27. Juli 2024

Management auf den Punkt gebracht!

Vom Kopf auf die Füße?

INSPIRATION: Man stelle sich einmal vor, dem Unternehmen kommt die Zentrale abhanden. Also räumlich betrachtet. Solches gibt es jetzt im Bankensektor. Wobei – schade um die tolle Skyline in Frankfurt und die fantastische Aussicht dort „from the top“.

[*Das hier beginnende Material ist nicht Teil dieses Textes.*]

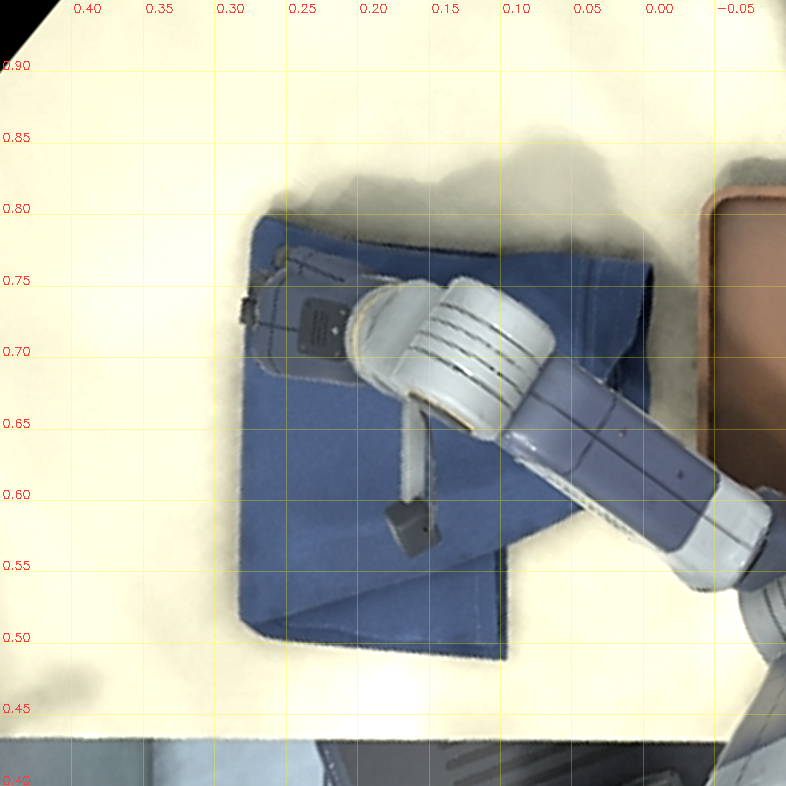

„Banking is necessary, banks are not“: Im Jahre 1994 hat Bill Gates diesen Ausspruch getätigt. Heute, 30 Jahre später, haben erste Pioniere die radikale Konsequenz daraus gezogen. Das ist doch beeindruckend! Also auch, dass es 30 Jahre gedauert hat. Welches Tempo doch der Fortschritt hat …


Anzeige:

Machen Sie Ihr Unternehmen zukunftssicherer: Lesen Sie "Bright Future Business", das neue Buch von Prof. Dr. Pero Mićić. Erfahren Sie, welche acht Eigenschaften ein zukunftssicheres Unternehmen ausmachen und wie man sie als Masterplan für die Entwicklung des eigenen Unternehmens wie auch als Checkliste für Investments nutzt. Zum Buch...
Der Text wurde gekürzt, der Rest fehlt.